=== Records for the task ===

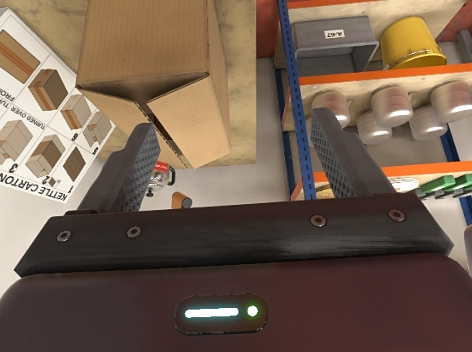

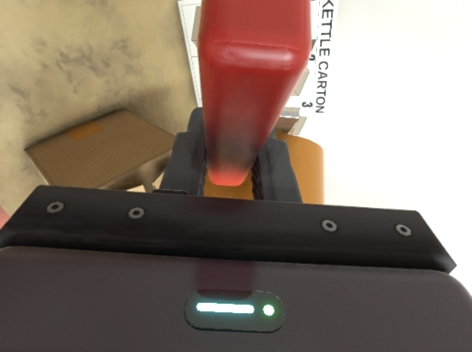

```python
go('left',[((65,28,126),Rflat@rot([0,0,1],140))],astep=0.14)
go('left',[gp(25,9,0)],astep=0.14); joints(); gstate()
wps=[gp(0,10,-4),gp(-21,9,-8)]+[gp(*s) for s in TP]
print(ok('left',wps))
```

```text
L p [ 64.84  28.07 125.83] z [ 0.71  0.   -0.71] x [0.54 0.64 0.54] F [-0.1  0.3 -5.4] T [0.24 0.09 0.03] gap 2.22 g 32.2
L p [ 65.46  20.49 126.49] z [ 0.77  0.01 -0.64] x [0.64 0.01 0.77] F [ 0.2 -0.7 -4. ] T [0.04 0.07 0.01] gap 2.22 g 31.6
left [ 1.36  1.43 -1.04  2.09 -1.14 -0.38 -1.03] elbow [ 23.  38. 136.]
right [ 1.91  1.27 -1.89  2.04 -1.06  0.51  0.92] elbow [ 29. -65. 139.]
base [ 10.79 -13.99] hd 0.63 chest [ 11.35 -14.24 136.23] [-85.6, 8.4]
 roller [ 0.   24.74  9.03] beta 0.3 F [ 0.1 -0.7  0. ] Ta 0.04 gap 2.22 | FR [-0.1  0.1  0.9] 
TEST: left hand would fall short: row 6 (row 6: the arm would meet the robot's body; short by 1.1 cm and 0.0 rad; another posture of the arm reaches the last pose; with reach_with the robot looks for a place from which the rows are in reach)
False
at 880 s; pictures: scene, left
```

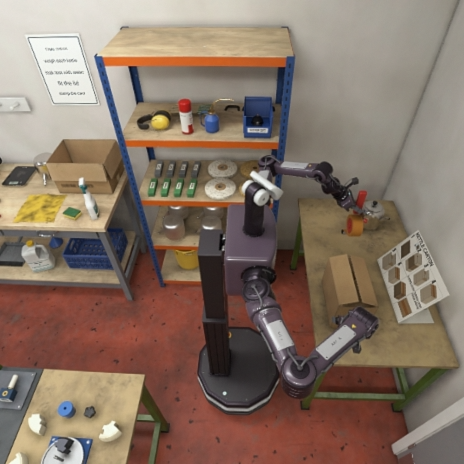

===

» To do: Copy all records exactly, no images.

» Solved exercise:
```python
go('left',[((65,28,126),Rflat@rot([0,0,1],140))],astep=0.14)
go('left',[gp(25,9,0)],astep=0.14); joints(); gstate()
wps=[gp(0,10,-4),gp(-21,9,-8)]+[gp(*s) for s in TP]
print(ok('left',wps))
```

```text
L p [ 64.84  28.07 125.83] z [ 0.71  0.   -0.71] x [0.54 0.64 0.54] F [-0.1  0.3 -5.4] T [0.24 0.09 0.03] gap 2.22 g 32.2
L p [ 65.46  20.49 126.49] z [ 0.77  0.01 -0.64] x [0.64 0.01 0.77] F [ 0.2 -0.7 -4. ] T [0.04 0.07 0.01] gap 2.22 g 31.6
left [ 1.36  1.43 -1.04  2.09 -1.14 -0.38 -1.03] elbow [ 23.  38. 136.]
right [ 1.91  1.27 -1.89  2.04 -1.06  0.51  0.92] elbow [ 29. -65. 139.]
base [ 10.79 -13.99] hd 0.63 chest [ 11.35 -14.24 136.23] [-85.6, 8.4]
 roller [ 0.   24.74  9.03] beta 0.3 F [ 0.1 -0.7  0. ] Ta 0.04 gap 2.22 | FR [-0.1  0.1  0.9] 
TEST: left hand would fall short: row 6 (row 6: the arm would meet the robot's body; short by 1.1 cm and 0.0 rad; another posture of the arm reaches the last pose; with reach_with the robot looks for a place from which the rows are in reach)
False
at 880 s; pictures: scene, left
```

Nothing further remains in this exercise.